5. How will he go about tackling corruption?
He’s vowed to overhaul Mexico’s system of government contracts, which he says have fueled payoffs and corruption, and to slash salaries of top officials, though it’s unclear how cutting paychecks will encourage government workers to demand fewer bribes. What he hasn’t done is suggest he’ll prosecute current politicians for corrupt acts in office, which may also make it hard for reforms to stick. But he says he can lead by example. He’ll take a smaller salary than Pena Nieto and he won’t live in Los Pinos, the presidential palace, which he wants to turn into cultural center.
6. What’s his plan to reduce crime?
He’s said he’ll stop using the nation’s military to battle drug gangs; under their watch the murder rate has soared and more than 30,000 people have gone missing since Mexico’s war on drugs began in 2006. He wants to spur development to offer alternatives to working for the drug trade and has floated the idea of amnesty for some nonviolent criminals, which would provide clean slates for them to start new lives.
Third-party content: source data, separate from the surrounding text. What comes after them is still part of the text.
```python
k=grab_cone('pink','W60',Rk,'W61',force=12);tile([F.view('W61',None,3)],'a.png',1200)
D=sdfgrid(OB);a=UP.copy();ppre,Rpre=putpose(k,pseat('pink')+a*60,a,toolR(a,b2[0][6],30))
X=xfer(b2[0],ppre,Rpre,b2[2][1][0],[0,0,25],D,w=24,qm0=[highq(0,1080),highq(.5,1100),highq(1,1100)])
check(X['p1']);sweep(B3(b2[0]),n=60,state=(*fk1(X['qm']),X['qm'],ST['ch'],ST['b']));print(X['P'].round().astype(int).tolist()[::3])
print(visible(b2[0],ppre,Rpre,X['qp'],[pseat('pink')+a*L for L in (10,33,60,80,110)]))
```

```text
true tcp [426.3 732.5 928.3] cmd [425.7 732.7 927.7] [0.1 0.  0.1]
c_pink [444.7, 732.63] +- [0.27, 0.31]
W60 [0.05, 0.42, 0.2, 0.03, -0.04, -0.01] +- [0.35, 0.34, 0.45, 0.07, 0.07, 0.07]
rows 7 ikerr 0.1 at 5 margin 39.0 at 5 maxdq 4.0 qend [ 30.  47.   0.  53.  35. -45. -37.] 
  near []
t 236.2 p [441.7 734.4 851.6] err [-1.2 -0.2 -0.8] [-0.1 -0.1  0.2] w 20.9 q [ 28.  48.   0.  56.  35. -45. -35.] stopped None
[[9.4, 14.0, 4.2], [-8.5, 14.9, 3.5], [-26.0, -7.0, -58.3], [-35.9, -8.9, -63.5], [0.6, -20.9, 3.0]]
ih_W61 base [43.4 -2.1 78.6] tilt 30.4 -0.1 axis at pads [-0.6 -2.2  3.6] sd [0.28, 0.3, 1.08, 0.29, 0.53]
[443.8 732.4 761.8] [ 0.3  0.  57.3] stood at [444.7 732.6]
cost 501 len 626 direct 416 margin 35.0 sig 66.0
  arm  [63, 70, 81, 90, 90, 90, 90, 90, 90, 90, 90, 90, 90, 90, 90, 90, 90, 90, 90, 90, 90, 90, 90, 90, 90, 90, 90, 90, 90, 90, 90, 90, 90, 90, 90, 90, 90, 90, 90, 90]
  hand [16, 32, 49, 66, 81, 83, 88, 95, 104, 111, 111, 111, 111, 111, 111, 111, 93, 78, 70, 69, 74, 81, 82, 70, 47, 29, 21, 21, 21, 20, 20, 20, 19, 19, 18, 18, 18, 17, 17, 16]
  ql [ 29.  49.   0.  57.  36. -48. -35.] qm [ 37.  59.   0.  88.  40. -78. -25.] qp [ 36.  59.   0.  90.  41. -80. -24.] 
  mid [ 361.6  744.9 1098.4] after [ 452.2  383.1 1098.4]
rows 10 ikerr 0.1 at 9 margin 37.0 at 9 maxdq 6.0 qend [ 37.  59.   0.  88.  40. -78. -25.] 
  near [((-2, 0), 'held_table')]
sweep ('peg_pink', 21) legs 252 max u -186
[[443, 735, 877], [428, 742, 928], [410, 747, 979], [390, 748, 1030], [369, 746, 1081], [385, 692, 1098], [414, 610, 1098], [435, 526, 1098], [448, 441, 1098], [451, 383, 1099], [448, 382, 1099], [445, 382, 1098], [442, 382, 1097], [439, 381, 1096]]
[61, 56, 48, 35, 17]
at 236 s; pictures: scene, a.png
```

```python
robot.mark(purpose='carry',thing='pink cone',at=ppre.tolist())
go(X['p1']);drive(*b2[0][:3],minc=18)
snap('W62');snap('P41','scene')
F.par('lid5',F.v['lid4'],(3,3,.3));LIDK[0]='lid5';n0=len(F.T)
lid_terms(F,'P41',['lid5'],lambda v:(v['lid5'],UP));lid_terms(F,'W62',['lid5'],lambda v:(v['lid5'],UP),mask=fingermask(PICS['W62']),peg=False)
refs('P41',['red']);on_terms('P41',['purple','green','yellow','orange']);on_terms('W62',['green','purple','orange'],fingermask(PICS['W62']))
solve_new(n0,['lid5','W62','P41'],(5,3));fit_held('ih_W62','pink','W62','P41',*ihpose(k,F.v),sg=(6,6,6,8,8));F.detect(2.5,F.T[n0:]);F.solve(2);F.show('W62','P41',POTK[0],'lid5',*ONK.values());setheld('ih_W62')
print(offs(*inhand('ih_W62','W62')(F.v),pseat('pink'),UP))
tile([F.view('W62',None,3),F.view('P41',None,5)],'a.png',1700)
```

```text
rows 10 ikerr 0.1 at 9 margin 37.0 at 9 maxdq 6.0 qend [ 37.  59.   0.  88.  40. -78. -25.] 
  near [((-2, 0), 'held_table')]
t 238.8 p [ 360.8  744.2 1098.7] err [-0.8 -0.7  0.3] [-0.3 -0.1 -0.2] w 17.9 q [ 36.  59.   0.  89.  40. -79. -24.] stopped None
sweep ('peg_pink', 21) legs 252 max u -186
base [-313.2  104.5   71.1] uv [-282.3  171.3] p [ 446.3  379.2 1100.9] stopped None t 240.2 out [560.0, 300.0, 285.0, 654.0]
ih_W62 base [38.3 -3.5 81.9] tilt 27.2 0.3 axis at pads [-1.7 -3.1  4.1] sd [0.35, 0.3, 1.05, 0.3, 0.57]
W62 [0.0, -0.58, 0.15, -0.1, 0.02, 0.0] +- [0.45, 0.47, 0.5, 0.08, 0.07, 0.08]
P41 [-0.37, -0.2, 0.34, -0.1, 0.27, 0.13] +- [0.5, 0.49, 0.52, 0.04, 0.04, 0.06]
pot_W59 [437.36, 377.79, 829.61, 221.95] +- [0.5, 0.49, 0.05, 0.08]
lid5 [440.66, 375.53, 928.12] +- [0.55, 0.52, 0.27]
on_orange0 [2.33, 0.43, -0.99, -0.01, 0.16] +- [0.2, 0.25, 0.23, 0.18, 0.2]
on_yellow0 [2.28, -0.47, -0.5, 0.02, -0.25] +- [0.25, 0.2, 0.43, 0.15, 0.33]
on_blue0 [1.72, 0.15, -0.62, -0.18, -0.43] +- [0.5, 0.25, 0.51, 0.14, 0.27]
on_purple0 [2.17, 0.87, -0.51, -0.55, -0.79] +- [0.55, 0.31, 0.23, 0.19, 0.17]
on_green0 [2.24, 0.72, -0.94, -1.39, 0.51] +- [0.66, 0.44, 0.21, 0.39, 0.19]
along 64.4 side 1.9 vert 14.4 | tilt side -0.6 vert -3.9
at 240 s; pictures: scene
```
7. Which energy deals might he target?
He’s been inconsistent about how he’ll handle the landmark 2014 legislation that opened the oil industry to private investment. Lopez Obrador has said he’ll halt auctions of new oil contracts to companies and audit existing ones. But his campaign has also said that most of the contracts seem fine and that he won’t do anything to disrupt investor confidence. He said he’ll stop the privatization of the electricity sector and wants to build new refineries in order to increase Mexico’s energy independence.
8. So why does he have to wait so long to be sworn in?
Mexico’s constitution was modeled in part after the U.S.’s, and until the enactment of the 20th Amendment in 1933, U.S. presidents weren’t sworn in until March 4 following the November election. During the decades in which the PRI held power, changes in policy between the end of one administration and the next were limited, so there was little pressure to shorten the gap. But reforms passed in 2014 will change the five-month wait in Mexico to three months in 2024, when the next president takes office. Lopez Obrador is the last president who will have so long between his election and inauguration.